= Rosel George Brown =

American science fiction author (1926–1967)

Rosel George Brown c.1966

Rosel George Brown (March 15, 1926 – November 26, 1967) was an American science fiction author.

==Biography==
Born in New Orleans, Louisiana, she lived in the city of her birth with her husband after concluding her formal education at Sophie Newcomb College, where she majored in ancient Greek, and at the University of Minnesota where she received her M.A. in Greek. Several of her books were dedicated to her husband W. Burlie Brown, who was a history professor at Tulane University. The couple had two children, a son born in 1954 and a daughter born in 1959. In addition to writing, she worked as a teacher and a welfare visitor in Louisiana. In 1959, she was nominated for the Hugo Award for best new author. Her life and career were cut short when she died of lymphoma at the age of 41 in 1967. The fourth Nebula Award Anthology contains an obituary written by Daniel F. Galouye, and Anne McCaffrey dedicated her 1970 anthology Alchemy & Academe to Brown, along with several other people. Brown and McCaffrey had met at a Milford Writer's Workshop.

==Works==
Brown's works were mainly written in the late 1950s to the mid-1960s and generally were favorably received by critics and readers. Her main novels are Sibyl Sue Blue a.k.a. Galactic Sibyl Sue Blue, and its sequel, The Waters of Centaurus, which chronicle the life of Sybil Sue Blue, a female detective. The Waters of Centaurus was published after her death and was copyrighted by her husband in 1970. She also collaborated on the novel Earthblood (1966) with Keith Laumer.

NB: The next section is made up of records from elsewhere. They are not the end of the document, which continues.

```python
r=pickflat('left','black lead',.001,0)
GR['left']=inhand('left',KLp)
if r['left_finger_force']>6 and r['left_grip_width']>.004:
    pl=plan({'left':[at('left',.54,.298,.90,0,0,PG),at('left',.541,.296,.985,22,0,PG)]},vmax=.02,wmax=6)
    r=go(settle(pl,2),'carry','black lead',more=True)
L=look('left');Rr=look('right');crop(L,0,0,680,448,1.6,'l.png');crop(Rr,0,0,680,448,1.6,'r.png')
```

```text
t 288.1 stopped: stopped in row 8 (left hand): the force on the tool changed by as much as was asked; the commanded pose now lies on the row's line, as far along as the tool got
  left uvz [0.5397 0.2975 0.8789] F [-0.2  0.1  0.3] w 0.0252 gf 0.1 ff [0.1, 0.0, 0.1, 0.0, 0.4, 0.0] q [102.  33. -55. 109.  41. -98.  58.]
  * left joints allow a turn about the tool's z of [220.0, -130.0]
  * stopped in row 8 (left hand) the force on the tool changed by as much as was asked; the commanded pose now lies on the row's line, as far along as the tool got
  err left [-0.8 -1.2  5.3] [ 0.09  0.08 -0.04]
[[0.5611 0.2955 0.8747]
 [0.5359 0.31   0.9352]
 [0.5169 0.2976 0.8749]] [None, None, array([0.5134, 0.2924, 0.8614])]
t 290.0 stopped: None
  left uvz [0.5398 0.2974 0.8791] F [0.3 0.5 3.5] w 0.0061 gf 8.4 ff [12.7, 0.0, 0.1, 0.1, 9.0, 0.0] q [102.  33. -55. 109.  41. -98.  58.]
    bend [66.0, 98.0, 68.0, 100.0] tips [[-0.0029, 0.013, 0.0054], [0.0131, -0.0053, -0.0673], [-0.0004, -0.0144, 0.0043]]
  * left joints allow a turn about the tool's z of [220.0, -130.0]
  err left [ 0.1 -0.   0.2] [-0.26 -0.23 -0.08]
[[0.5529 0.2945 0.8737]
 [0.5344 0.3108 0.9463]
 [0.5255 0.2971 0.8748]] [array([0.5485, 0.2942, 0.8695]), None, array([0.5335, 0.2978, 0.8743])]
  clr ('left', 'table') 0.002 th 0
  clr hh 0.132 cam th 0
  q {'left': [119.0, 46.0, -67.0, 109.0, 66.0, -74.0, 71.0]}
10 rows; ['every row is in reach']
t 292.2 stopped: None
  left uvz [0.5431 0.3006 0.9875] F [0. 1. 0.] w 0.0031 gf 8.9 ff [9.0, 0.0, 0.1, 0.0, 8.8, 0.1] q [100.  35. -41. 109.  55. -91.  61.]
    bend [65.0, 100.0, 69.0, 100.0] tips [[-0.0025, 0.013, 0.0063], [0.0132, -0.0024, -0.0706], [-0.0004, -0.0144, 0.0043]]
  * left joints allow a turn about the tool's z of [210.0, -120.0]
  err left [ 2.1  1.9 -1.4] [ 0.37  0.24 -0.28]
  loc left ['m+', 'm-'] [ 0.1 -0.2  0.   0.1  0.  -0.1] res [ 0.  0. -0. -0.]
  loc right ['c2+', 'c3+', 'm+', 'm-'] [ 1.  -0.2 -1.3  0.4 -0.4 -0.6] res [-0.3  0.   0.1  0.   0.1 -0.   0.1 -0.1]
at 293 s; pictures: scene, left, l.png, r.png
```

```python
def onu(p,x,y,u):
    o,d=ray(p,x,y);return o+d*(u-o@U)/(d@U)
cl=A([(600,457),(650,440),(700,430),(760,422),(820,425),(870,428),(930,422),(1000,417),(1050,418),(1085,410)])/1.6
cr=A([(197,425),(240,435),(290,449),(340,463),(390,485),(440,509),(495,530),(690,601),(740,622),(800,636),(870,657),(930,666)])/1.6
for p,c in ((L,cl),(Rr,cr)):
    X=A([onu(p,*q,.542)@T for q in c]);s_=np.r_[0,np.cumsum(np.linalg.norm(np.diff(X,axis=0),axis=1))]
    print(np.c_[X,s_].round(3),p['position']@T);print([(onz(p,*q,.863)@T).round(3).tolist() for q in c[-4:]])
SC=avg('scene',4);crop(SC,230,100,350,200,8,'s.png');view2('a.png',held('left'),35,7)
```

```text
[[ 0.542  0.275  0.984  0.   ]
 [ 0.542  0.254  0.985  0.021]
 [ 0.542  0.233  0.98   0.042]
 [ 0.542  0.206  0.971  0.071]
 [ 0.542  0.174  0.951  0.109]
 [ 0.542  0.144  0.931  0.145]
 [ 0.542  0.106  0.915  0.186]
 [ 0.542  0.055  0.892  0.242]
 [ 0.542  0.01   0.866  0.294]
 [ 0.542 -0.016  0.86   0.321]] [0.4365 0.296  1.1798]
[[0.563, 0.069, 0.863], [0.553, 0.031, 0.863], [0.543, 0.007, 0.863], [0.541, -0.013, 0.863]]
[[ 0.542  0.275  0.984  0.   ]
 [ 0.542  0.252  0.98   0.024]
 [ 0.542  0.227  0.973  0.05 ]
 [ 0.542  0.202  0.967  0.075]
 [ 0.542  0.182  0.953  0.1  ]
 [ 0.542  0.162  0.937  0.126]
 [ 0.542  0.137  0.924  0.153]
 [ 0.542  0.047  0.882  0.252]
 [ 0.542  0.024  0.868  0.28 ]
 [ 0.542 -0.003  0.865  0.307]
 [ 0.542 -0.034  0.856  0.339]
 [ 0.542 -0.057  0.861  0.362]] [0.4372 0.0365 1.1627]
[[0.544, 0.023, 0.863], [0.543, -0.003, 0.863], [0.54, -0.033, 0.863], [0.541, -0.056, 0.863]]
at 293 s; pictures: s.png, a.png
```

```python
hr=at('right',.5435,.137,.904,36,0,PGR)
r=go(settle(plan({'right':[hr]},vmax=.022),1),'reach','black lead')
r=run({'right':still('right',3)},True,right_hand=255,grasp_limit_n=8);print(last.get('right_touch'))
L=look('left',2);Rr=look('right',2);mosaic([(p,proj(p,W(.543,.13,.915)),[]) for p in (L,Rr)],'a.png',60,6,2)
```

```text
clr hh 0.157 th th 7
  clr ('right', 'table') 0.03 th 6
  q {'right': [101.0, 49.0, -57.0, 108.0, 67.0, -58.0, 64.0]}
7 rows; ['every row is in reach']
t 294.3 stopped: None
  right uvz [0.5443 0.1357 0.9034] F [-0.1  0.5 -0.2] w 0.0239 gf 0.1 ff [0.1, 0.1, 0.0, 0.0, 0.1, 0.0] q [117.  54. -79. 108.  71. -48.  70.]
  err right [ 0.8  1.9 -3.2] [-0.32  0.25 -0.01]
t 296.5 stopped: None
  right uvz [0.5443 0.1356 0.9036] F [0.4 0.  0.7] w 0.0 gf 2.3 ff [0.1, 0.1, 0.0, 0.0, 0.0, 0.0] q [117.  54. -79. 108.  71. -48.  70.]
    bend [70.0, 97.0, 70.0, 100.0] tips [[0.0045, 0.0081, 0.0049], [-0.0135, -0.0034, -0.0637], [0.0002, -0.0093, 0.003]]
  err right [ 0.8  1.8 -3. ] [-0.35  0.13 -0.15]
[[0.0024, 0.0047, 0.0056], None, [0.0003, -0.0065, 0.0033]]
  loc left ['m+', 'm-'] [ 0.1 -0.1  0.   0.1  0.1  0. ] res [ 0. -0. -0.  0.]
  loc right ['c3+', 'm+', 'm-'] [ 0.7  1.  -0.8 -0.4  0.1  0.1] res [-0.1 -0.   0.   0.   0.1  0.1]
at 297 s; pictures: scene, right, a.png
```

Rob Latham, reviewing Galactic Suburbia: Recovering Women's Science Fiction by Lisa Yaszek, notes that Yaszek's inclusion of Rosel George Brown is important viewing her, along with Margaret St. Clair, Zenna Henderson, Mildred Clingerman, and Doris Pitkin Buck as "significant 1950s talents now in danger of lapsing into obscurity."

Her short stories appeared in The Magazine of Fantasy and Science Fiction, Amazing Stories, Fantastic Universe and elsewhere. A collection of Brown's short stories, entitled A Handful of Time, was published by Ballantine Books in 1963.

==Short stories==
A list of some of Brown's short stories follows:
- "From an Unseen Censor", Galaxy, Sep. 1958
- "Hair-Raising Adventure", Star Science Fiction #5, 1959
- "Virgin Ground", Worlds of If, Feb. 1959
- "Lost in Translation", Fantasy & Science Fiction, May 1959
- "Car Pool", Worlds of If, Jul. 1959
- "Save Your Confederate Money, Boys", Fantastic Universe, Nov. 1959
- "Flower Arrangement", Galaxy, Dec. 1959
- "Signs of the Times", Amazing Stories, Dec. 1959
- "David's Daddy", Fantastic, Jun. 1960
- "Step IV", Amazing Stories, Jun. 1960
- "There's Always a Way", Fantastic, Jul. 1960
- "A Little Human Contact", Fantasy & Science Fiction, Apr. 1960
- "Just a Suggestion", Fantasy & Science Fiction, Aug. 1960
- "Of All Possible Worlds", Fantasy & Science Fiction, Feb. 1961 (also republished in Rediscovery: science fiction by women (1958-1963))
- "Visiting Professor", Fantastic, Feb. 1961
- "The Ultimate Sin", Fantasy & Science Fiction, Oct. 1961
- "And a Tooth", Fantastic, Aug. 1962
- "Fruiting Body", Fantasy & Science Fiction, Aug. 1962
- "Smith's Revenge", original in A Handful of Time (1963)
- "The Devaluation of the Symbol", original in A Handful of Time (1963)
- "The Artist", Amazing Stories, May 1964

== Novels ==
- Earthblood (with Keith Laumer) (1966)
- Sibyl Sue Blue series
  - Sibyl Sue Blue (1966) - Also published as Galactic Sibyl Sue Blue (1968)
  - Waters of Centaurus (published posthumously) (1970)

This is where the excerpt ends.